Nach dem Beginn des Weltkriegs blockierten die Alliierten die Versorgung Deutschlands mit dem für die Munitionsproduktion notwendigen Salpeter aus Chile. Haber arbeitete anfänglich für die Kriegsrohstoffabteilung, wo er für die Ammoniaksynthese verantwortlich war. Ohne sein Wissen und seine Arbeit hätte das Land vielleicht schon lange vor 1918 kapitulieren müssen.

Haber aber war Patriot. Er sah es als seine Pflicht an, seinem Vaterland im Kampf zu dienen. Doch nicht als einfacher Soldat, sondern dort, wo er seine besonderen Fähigkeiten zum Einsatz bringen konnte: in den Laboratorien des Kaiser-Wilhelm-Instituts für physikalische Chemie und Elektrochemie (KWI) in Berlin-Dahlem, dessen Direktor er war.
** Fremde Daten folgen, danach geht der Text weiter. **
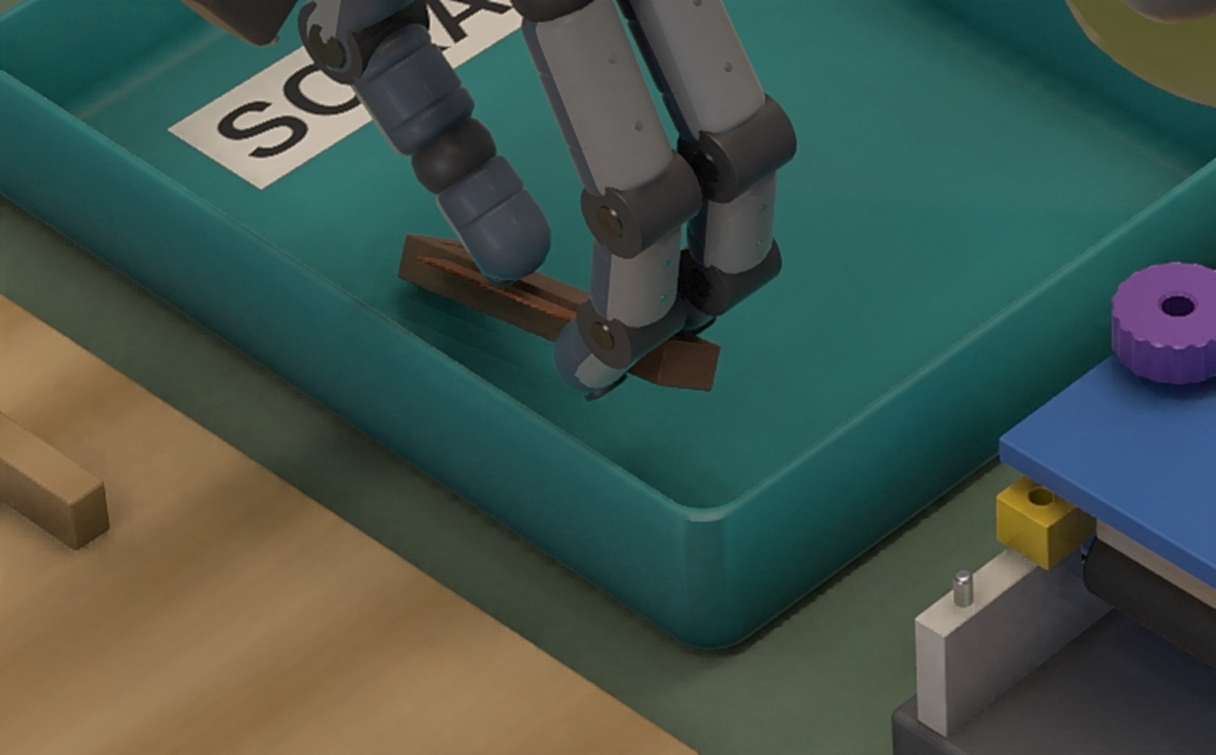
Angesichts des Stellungskrieges schlug er schon früh den Einsatz von Chlorgas vor. An Waffen mit Phosgen oder Chlor arbeiteten auch deutsche Chemiefirmen - sogar schon vor dem Krieg -, in der Hoffnung, sie an das Militär verkaufen zu können. Doch die Generäle waren von ihrer Wirksamkeit nicht überzeugt. Und schließlich gab es noch das Giftverbot der Haager Landkriegsordnung. Doch als die Kämpfe begannen, ließ der Widerstand des Militärs schnell nach.
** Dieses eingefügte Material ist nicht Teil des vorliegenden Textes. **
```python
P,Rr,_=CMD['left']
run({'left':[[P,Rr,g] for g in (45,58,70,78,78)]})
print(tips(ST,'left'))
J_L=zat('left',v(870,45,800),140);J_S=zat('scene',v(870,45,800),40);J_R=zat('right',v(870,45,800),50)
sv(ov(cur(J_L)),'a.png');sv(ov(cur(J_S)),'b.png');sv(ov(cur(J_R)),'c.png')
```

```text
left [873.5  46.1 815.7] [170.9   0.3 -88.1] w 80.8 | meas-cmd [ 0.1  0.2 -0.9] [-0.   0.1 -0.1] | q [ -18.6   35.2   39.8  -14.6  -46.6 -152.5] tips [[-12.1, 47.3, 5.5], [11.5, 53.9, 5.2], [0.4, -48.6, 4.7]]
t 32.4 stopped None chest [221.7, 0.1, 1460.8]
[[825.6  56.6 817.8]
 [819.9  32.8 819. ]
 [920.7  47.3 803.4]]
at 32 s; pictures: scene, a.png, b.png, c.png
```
Bereits im Oktober 1914 feuerte deutsche Artillerie bei Neuve-Chapelle Geschosse mit Dianisidin aus der Produktion des Unternehmens Farbenfabriken Friedrich Bayer (FFB) auf die französischen Stellungen. Die reizende Substanz, die eigentlich zur Farbherstellung diente, blieb allerdings ohne Wirkung auf die französischen Soldaten.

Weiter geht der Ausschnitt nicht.